Dividing by zero can’t be that bad, can it?  Let’s just try…   *KABOOM!*

Naw, just kidding.  It’s supposed to be impossible, but’s lets see what happens if you suppose one simple rule:

1÷0 = ∞

Okay, steady as she goes.  How about numbers other than 1?

x÷0 = x * (1÷0) = x * ∞

Still works, although a little strangely (more than one kind of infinity!?).

Now, here comes the weird part:

1÷0 = ∞ ; 1÷0*0 = ∞*0 ; ∞*0 = 1

0∞ is one?  Okay, now that’s flat out weird.  Zero times anything should be zero, right?  Actually, not necessarily.  Think about this:

Imagine you have a perfectly flat plane (physically impossible, but whatever).  This plane, by definition, is of zero depth.  This means that if you stacked another one on top of it, you’d still have zero depth.  No matter how many you stack (how many multiples of zero you have), the depth is still zero.  In order to achieve any depth whatsoever, you’d need an infinite number!  If you agree with this idea (which you might not), then you agree that ∞ * 0 does have a value greater than zero.  Actually, it has a value of exactly one.

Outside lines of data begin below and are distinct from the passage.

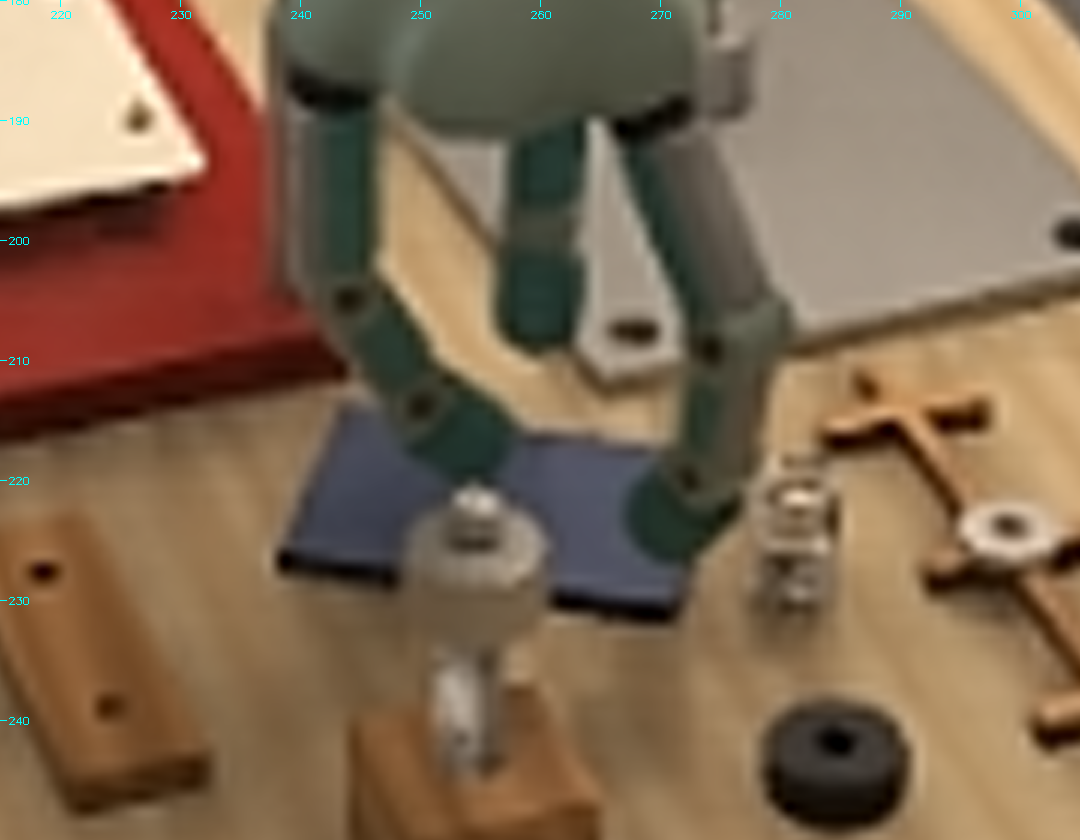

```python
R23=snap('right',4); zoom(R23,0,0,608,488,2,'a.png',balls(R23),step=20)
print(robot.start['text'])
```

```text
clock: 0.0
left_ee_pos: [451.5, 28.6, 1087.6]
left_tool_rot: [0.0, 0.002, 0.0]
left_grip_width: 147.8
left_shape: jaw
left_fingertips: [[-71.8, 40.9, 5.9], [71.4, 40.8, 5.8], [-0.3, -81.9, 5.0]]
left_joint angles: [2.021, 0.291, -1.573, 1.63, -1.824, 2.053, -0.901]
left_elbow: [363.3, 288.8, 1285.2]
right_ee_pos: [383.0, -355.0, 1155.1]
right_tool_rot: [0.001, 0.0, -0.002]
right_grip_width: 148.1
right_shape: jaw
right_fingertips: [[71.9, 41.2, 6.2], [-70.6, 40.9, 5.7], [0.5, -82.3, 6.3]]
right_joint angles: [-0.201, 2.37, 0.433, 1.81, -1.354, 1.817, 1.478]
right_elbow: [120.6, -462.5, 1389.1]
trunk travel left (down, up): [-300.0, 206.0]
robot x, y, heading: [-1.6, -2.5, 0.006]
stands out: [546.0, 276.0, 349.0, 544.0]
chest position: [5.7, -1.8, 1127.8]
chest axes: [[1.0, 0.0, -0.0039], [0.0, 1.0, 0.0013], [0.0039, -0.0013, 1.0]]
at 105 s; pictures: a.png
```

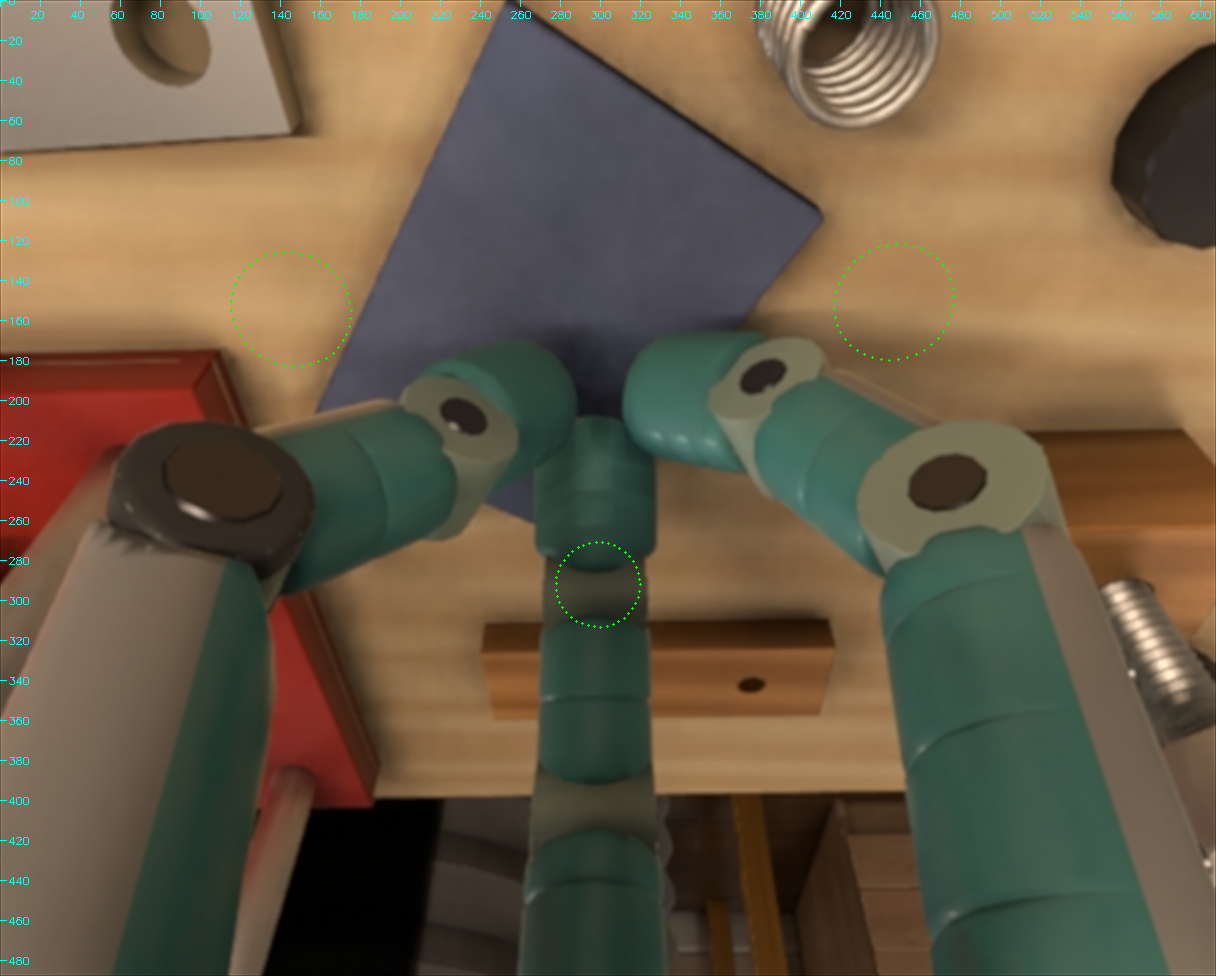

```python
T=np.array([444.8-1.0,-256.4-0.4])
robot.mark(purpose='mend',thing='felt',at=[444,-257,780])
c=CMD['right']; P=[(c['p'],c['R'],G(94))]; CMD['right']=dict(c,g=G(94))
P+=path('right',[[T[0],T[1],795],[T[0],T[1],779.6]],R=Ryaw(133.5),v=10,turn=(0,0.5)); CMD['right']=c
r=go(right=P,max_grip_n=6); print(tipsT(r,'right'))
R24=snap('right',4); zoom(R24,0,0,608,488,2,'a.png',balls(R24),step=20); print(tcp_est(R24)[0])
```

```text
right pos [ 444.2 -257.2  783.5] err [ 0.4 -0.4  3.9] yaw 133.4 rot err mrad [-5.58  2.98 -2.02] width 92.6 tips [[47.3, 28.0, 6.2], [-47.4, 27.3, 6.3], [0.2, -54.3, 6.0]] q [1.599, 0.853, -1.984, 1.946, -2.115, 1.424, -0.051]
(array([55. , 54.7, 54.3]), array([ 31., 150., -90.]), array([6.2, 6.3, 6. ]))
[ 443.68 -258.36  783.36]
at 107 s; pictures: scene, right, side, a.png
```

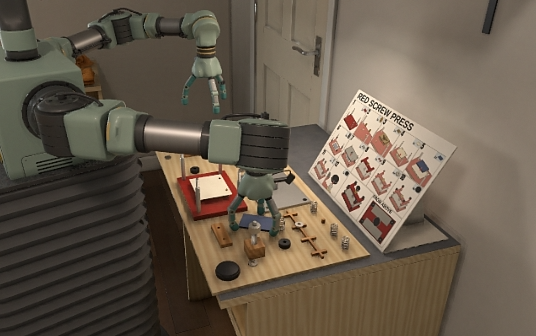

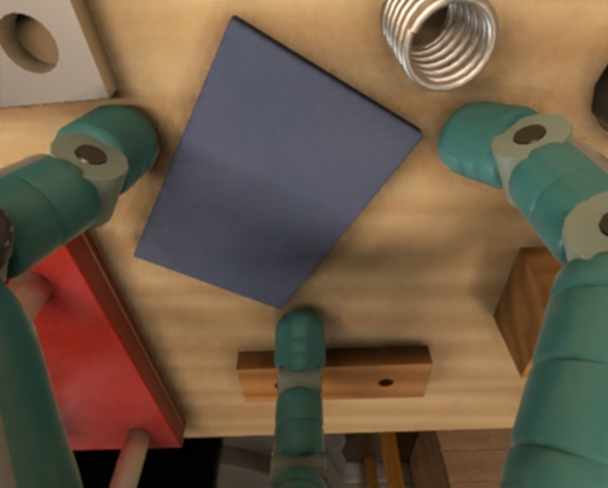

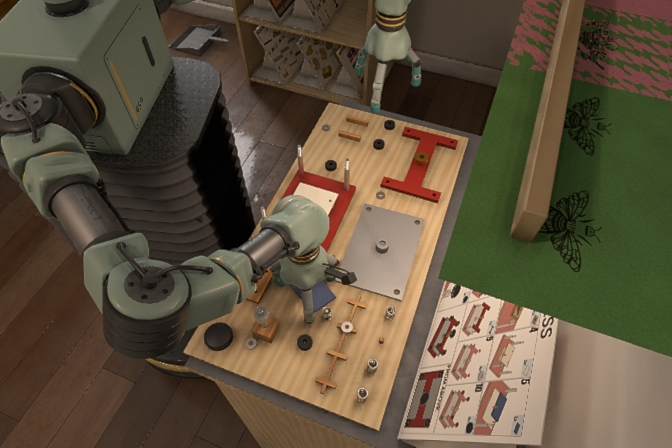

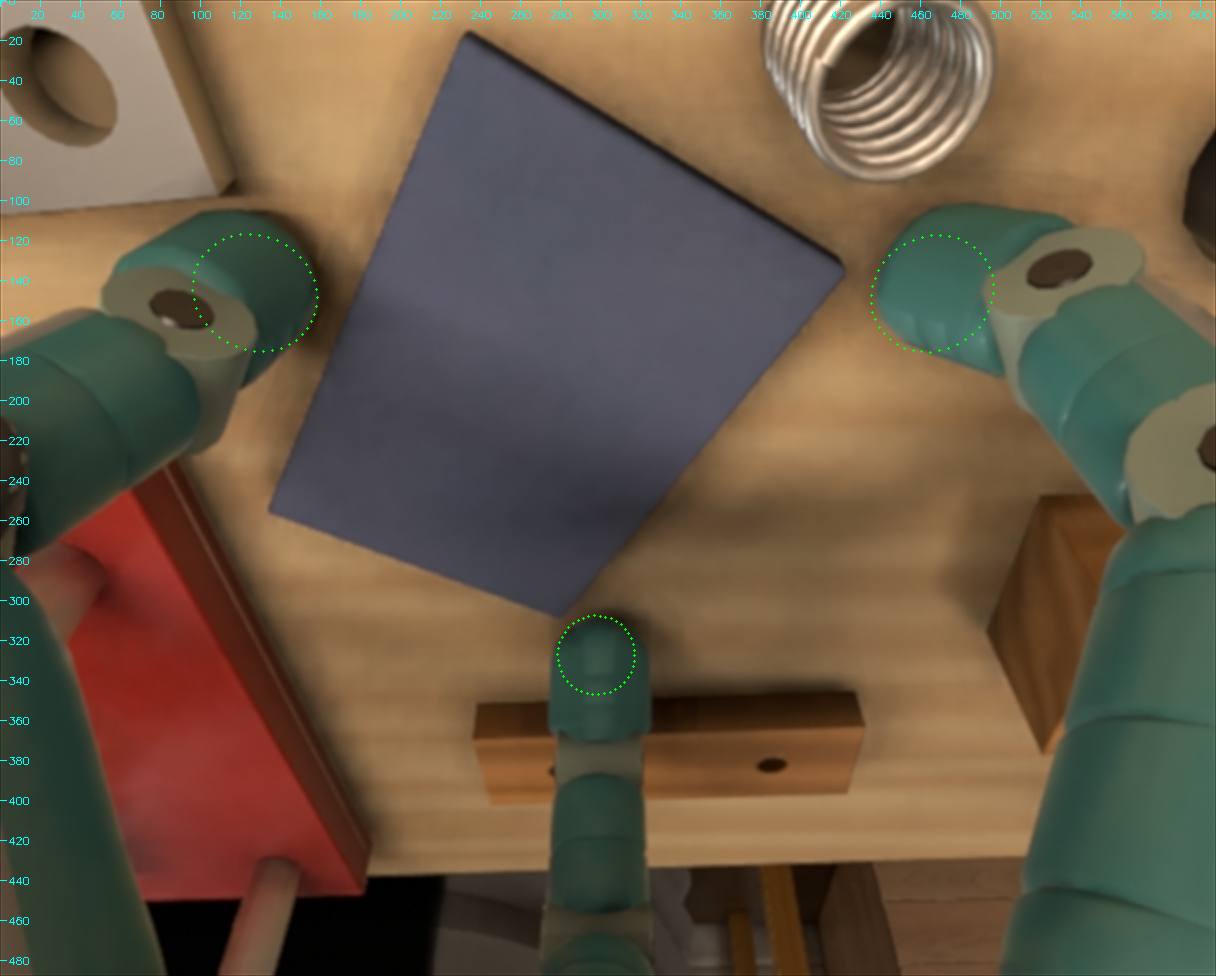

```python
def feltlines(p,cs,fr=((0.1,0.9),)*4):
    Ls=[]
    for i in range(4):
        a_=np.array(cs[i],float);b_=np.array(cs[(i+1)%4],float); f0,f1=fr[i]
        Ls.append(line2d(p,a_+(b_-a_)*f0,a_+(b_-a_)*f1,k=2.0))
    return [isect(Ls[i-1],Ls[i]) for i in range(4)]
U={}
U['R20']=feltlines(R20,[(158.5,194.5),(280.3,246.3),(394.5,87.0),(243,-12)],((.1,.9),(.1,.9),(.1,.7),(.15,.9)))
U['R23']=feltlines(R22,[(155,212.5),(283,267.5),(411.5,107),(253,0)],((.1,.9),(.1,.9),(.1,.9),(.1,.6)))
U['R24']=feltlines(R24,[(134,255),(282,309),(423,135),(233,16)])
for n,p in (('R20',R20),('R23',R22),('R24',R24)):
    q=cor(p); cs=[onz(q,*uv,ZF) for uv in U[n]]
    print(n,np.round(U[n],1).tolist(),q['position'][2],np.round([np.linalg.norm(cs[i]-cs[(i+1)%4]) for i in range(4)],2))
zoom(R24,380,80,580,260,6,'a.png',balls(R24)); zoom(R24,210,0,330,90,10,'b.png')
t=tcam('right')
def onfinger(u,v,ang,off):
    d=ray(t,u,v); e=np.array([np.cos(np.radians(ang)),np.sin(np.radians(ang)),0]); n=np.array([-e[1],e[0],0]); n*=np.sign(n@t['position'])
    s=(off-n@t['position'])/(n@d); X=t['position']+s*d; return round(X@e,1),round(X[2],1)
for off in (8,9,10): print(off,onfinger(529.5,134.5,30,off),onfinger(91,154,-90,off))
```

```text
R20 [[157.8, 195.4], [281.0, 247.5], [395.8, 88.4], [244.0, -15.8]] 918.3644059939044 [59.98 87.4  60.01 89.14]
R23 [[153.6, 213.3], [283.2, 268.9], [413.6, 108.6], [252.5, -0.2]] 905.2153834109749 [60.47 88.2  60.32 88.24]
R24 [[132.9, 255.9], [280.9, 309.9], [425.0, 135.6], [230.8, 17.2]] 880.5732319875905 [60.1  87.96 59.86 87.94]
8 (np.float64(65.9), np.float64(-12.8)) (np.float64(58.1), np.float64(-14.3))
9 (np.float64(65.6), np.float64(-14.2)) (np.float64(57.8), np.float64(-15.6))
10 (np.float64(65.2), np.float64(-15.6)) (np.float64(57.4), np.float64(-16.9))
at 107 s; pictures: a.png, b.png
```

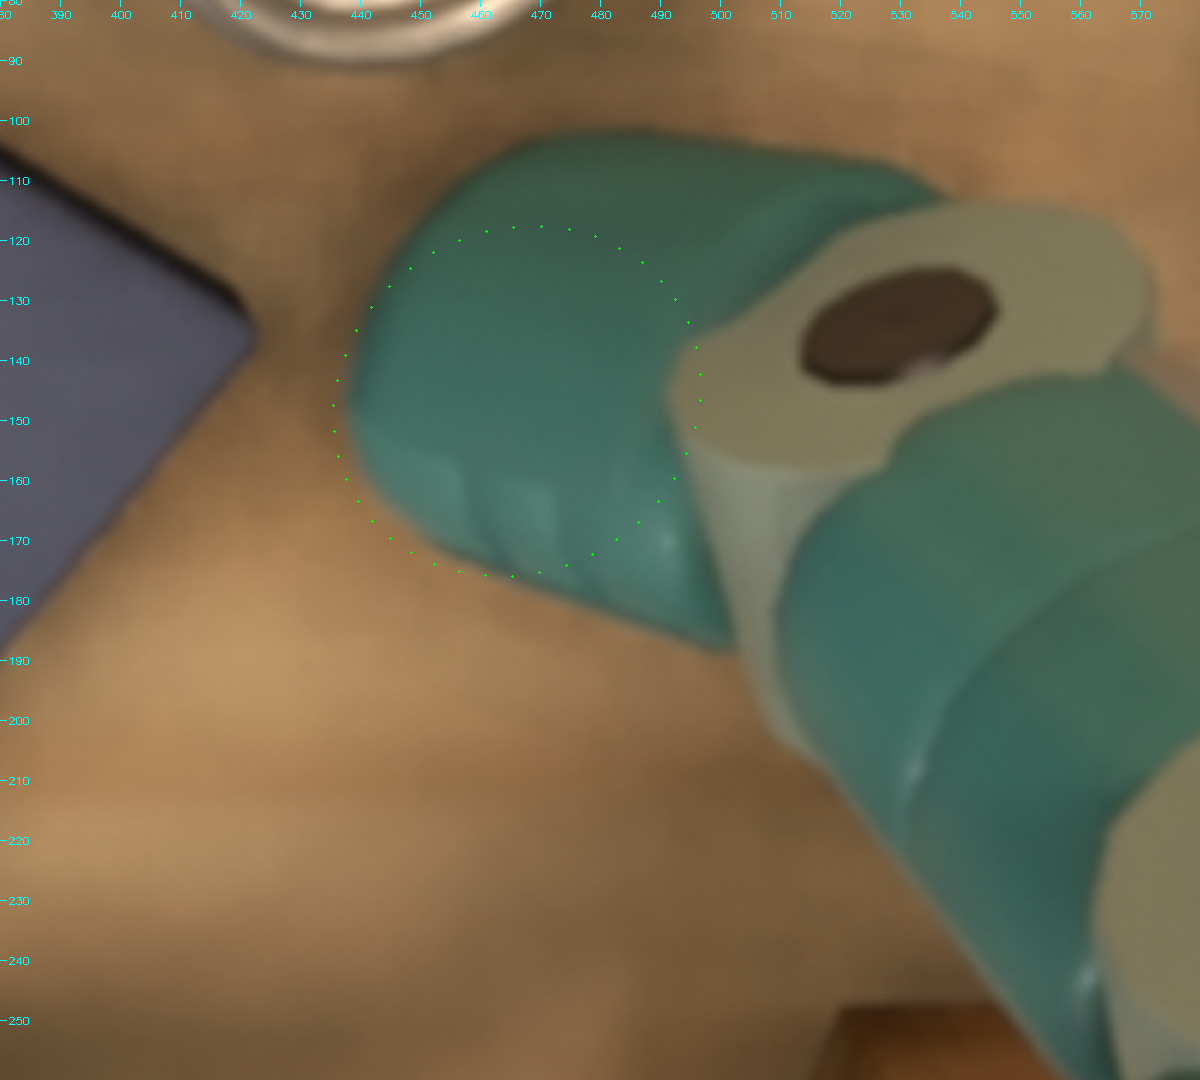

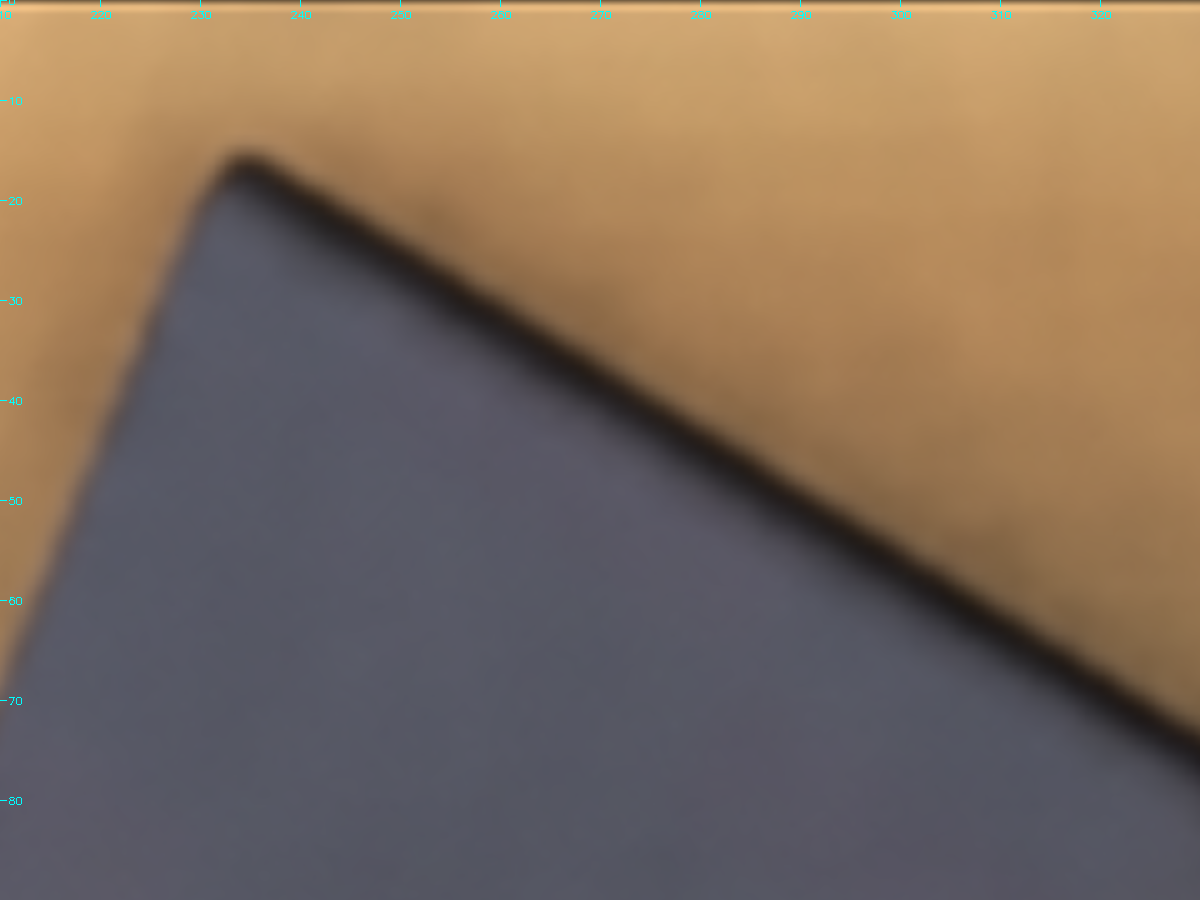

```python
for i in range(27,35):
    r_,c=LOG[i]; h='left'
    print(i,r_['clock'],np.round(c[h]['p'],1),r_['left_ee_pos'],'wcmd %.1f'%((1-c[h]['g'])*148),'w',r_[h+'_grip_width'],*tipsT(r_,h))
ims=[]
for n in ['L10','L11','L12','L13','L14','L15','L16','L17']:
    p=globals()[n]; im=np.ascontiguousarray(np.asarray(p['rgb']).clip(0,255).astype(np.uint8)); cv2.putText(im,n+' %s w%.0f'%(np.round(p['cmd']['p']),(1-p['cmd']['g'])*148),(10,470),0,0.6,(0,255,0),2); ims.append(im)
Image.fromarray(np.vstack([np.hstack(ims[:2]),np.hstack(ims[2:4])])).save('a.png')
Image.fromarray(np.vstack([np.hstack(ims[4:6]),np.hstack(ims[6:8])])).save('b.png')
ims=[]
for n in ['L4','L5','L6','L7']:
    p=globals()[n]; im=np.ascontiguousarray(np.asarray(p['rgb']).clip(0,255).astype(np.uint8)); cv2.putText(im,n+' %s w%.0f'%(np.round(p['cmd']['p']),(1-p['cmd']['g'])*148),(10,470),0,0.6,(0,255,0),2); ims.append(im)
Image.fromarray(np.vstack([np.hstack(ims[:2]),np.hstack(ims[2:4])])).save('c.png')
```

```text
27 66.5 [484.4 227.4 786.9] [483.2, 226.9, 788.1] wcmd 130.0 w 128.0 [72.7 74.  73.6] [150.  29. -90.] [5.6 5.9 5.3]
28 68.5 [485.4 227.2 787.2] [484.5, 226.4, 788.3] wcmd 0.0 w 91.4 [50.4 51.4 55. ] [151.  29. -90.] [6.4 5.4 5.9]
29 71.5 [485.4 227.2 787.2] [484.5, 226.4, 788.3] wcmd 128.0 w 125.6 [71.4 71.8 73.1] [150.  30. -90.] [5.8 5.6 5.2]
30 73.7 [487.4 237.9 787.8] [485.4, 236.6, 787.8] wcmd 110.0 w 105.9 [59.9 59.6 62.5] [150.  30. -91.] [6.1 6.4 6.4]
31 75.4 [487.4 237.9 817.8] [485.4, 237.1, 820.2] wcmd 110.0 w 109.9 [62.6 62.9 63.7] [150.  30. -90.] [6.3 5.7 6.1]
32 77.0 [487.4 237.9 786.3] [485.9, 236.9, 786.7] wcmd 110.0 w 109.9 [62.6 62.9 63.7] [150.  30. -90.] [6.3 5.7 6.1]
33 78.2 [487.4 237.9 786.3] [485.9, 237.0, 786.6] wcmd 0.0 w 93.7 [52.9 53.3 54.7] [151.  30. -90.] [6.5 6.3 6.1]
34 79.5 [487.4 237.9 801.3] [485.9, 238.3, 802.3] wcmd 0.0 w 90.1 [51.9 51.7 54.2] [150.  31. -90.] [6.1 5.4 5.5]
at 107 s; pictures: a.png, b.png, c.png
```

If you’ve somehow managed to follow my insane mathematical ramblings so far, then it won’t come as a surprise to you that:

1÷0 = ∞ ; 1 = 0*∞ ; 1÷∞ = 0

In fact, that is the most sensible part of this whole post.  You’re splitting one up into an infinite number of parts, so each part would be of no size at all.  Makes sense.

Now to address the problems that normally go along with division by zero.  Here’s the classic:

0 * 1 = 0 * 2

(0 * 1) ÷ 0 = (0 * 2) ÷ 0

1 = 2

Obviously one doesn’t equal two, so something’s wrong here.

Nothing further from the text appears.